Alors qu’il était aux commandes de la quasi intégralité de ses précédents opus (à quelques exceptions près), K.R.I.T. produit seul un cinquième des instrumentaux. Parmi elles, « Big Bank » et « Get Away » où l’on reconnaît sa patte caractéristique avec des samples pitchés très seventies, de même que sa touche bluesy sur « Drinking Sessions ». Pour éviter le statu quo par rapport à ses anciens projets, il a eu la bonne idée de faire appel à des légendes sudistes de la production, sans parler de DJ Khalil ou du maître du jazz contemporain Robert Glasper. Toutes ces personnalités ont su parfaitement prolonger le style développé par notre rappeur/producteur durant toute ses années, en n’oubliant pas les éléments inhérents à sa musique comme les guitares électriques ou les effets « wah-wah ».

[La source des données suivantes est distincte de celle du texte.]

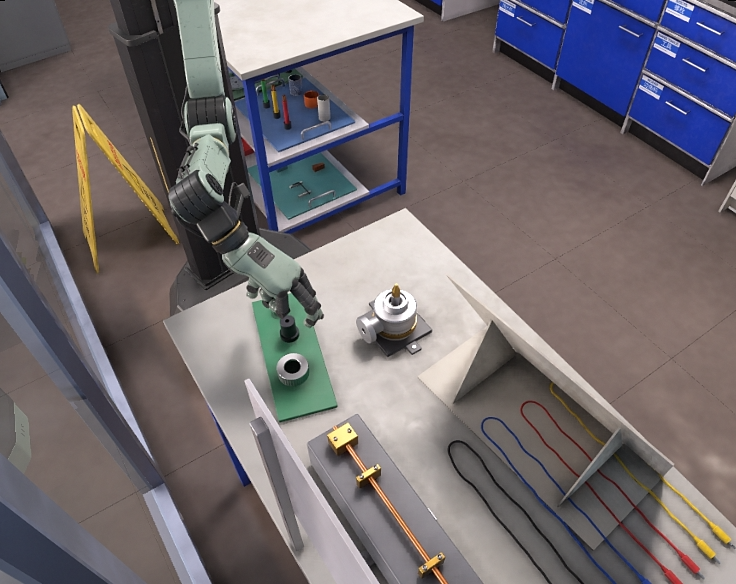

Derrière le micro, Big K.R.I.T. a revu sa façon de poser, d’interpréter, pour faire les choses un peu différemment sans perdre son public. Seule constante : ses refrains qui nous emmènent avec lui. Le rappeur aborde des sujets plus personnels mais il n’est pas seul, bien au contraire, étant très bien entouré niveau featurings. On suit sur ce projet son processus de développement personnel et spirituel, ce qui crée un rapport de proximité avec l’artiste – comme le fait avec succès J. Cole. L’individu met son égo en sourdine et dévoile un pan de son humanité, de ce qui lui traverse l’esprit quand il voit le reflet de sa vie et de sa personne.

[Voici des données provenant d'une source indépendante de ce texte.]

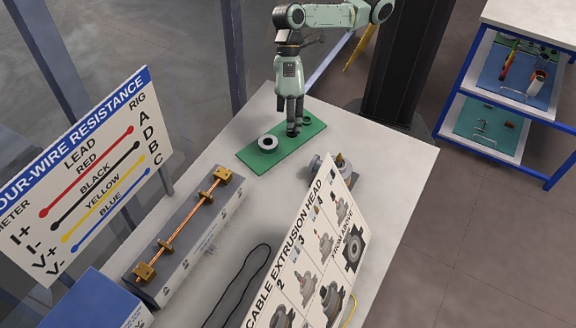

4eva Is a Mighty Long Time n’est pas un banal double-album. C’est un grand album, bien structuré, où chaque morceau à sa raison d’être et devient une brique inusable et essentielle de l’édifice musical. Big K.R.I.T. parvient à éviter les longueurs liées à l’exercice de la double galette – pour un temps de lecture tout de même considérable, surtout dans le contexte du rap de 2017 – en variant les plaisirs et en découpant nettement les deux parties du projet. Ce n’est pas une simple évolution qui s’est opérée, mais une élévation. Il peut désormais prétendre au trône du South. C’est écrit dans son nom en lettres capitales : King Remembered in Time.